No deberíamos asegurar convincentemente que la Palabra yace vacía , como muerta, antes de ser enunciada. El enunciante asume el control de la emisión, al menos aparentemente, y se cree en disposición de generar el sentido que el Otro deberá acatar. En ese juego de espejos el emisor es emitido y el receptor es recepcionado. La escena se reitera y va generándose una metamemoria del Poder, el cual decide cual de los dos gana el juego.
La articulación de los dispositivos enerva el sistema, al punto que el observador es observado, la presa apresa al depredador en una infinita ceremonia de equívocos, que evocan, obviamente, el episodio básico y fundante de la saga burguesa, cual es la cosificación del entramado de relaciones humanas, convertidas merced a la escenificación del poder emitido, en el signo que anticipa el desencanto del sujeto.
O sea. El Otro transmigra en el Mi, mi cuerpo es hablado por el Otro, y desde el dispositivo de la ausencia, se remite al origen de toda la escena. En suma: el sistema del orden burgués requiere la reinvención constante de la escena, a riesgo de que el dispositivo del silencio imponga finalmente su ley.

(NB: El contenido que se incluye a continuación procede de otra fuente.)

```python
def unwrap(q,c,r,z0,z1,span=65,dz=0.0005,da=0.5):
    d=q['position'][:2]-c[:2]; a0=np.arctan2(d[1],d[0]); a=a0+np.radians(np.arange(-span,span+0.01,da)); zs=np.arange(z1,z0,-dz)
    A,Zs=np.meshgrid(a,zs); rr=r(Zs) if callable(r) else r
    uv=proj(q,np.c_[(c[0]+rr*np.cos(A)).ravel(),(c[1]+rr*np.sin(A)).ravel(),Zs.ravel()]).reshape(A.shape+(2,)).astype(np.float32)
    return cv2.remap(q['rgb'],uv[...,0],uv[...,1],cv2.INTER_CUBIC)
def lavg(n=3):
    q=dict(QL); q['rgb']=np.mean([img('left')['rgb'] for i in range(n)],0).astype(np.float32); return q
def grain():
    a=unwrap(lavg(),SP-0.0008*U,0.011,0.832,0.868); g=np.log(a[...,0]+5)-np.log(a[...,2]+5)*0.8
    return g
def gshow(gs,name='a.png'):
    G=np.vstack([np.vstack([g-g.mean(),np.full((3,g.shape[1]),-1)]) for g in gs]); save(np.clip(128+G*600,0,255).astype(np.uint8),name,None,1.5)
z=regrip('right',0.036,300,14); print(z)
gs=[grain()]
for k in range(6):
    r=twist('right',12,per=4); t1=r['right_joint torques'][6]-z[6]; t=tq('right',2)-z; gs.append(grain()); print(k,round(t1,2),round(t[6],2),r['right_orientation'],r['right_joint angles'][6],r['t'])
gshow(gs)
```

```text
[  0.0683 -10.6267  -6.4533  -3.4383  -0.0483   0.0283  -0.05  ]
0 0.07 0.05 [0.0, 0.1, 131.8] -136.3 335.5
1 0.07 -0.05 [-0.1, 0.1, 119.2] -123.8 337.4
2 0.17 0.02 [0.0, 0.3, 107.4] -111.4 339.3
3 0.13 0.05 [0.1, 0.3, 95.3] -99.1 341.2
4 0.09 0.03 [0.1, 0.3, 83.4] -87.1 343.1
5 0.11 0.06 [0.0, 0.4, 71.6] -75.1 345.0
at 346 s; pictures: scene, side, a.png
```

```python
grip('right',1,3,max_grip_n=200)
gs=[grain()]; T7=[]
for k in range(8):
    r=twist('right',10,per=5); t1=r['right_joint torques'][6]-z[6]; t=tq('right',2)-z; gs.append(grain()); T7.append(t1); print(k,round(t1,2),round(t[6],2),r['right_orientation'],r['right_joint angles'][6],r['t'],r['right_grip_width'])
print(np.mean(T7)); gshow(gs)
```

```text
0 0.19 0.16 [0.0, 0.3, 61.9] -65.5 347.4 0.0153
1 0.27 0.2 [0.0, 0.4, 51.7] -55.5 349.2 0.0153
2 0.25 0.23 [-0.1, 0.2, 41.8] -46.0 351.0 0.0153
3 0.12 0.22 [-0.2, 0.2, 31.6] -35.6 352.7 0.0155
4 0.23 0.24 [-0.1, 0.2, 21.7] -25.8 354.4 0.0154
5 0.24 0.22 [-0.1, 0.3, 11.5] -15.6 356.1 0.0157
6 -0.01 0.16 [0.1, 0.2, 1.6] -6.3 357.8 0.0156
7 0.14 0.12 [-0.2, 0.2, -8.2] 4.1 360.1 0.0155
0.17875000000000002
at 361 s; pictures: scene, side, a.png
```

Paulatinamente se producen fugas, fricciones, quiebres en la piel del sistema de relaciones lingüísticas que van decantando en un fondo común, conformando una memoria cíclica que revierte sobre sí misma, de modo autónomo del Sujeto. Esta visión sugerida por la metamorfosis de la clase obrera en el sujeto-objeto por excelencia remite finalmente a la seguridad que pretende otorgar el sistema de medios, con su capacidad de otorgamiento de sentidos y la adjudicación azarosa de premios y castigos, enunciados desde el Poder y trasvasados a cuerpos anónimos.